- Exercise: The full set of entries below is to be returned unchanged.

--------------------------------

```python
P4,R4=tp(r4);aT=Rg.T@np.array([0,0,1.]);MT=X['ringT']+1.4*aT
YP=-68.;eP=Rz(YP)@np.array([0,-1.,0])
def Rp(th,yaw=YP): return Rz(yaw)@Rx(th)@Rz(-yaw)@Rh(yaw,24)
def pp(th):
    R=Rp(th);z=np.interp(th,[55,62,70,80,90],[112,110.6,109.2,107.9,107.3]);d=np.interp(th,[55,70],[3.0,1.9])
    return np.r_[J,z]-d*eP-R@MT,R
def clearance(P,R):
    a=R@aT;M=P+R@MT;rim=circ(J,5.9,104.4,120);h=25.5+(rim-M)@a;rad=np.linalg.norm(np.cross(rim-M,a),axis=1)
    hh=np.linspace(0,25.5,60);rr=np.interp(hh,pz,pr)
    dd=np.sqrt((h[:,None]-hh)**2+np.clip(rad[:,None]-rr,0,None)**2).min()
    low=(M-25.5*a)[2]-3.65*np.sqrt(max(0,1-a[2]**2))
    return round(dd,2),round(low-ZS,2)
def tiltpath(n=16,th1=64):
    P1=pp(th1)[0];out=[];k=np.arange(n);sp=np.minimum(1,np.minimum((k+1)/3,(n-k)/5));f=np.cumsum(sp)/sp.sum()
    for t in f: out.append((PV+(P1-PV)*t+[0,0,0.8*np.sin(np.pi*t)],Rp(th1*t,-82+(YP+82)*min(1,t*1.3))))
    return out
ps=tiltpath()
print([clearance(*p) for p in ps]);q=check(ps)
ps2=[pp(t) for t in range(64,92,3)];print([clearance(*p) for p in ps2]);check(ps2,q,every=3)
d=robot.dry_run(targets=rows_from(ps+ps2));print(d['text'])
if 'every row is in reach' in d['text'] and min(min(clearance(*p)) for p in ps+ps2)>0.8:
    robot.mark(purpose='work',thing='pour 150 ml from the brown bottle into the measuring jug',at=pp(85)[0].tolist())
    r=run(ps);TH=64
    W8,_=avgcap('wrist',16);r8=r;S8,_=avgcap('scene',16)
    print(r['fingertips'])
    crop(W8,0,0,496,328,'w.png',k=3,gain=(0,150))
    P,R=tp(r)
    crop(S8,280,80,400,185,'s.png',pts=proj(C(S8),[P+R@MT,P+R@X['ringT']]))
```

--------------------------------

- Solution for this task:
```python
P4,R4=tp(r4);aT=Rg.T@np.array([0,0,1.]);MT=X['ringT']+1.4*aT
YP=-68.;eP=Rz(YP)@np.array([0,-1.,0])
def Rp(th,yaw=YP): return Rz(yaw)@Rx(th)@Rz(-yaw)@Rh(yaw,24)
def pp(th):
    R=Rp(th);z=np.interp(th,[55,62,70,80,90],[112,110.6,109.2,107.9,107.3]);d=np.interp(th,[55,70],[3.0,1.9])
    return np.r_[J,z]-d*eP-R@MT,R
def clearance(P,R):
    a=R@aT;M=P+R@MT;rim=circ(J,5.9,104.4,120);h=25.5+(rim-M)@a;rad=np.linalg.norm(np.cross(rim-M,a),axis=1)
    hh=np.linspace(0,25.5,60);rr=np.interp(hh,pz,pr)
    dd=np.sqrt((h[:,None]-hh)**2+np.clip(rad[:,None]-rr,0,None)**2).min()
    low=(M-25.5*a)[2]-3.65*np.sqrt(max(0,1-a[2]**2))
    return round(dd,2),round(low-ZS,2)
def tiltpath(n=16,th1=64):
    P1=pp(th1)[0];out=[];k=np.arange(n);sp=np.minimum(1,np.minimum((k+1)/3,(n-k)/5));f=np.cumsum(sp)/sp.sum()
    for t in f: out.append((PV+(P1-PV)*t+[0,0,0.8*np.sin(np.pi*t)],Rp(th1*t,-82+(YP+82)*min(1,t*1.3))))
    return out
ps=tiltpath()
print([clearance(*p) for p in ps]);q=check(ps)
ps2=[pp(t) for t in range(64,92,3)];print([clearance(*p) for p in ps2]);check(ps2,q,every=3)
d=robot.dry_run(targets=rows_from(ps+ps2));print(d['text'])
if 'every row is in reach' in d['text'] and min(min(clearance(*p)) for p in ps+ps2)>0.8:
    robot.mark(purpose='work',thing='pour 150 ml from the brown bottle into the measuring jug',at=pp(85)[0].tolist())
    r=run(ps);TH=64
    W8,_=avgcap('wrist',16);r8=r;S8,_=avgcap('scene',16)
    print(r['fingertips'])
    crop(W8,0,0,496,328,'w.png',k=3,gain=(0,150))
    P,R=tp(r)
    crop(S8,280,80,400,185,'s.png',pts=proj(C(S8),[P+R@MT,P+R@X['ringT']]))
```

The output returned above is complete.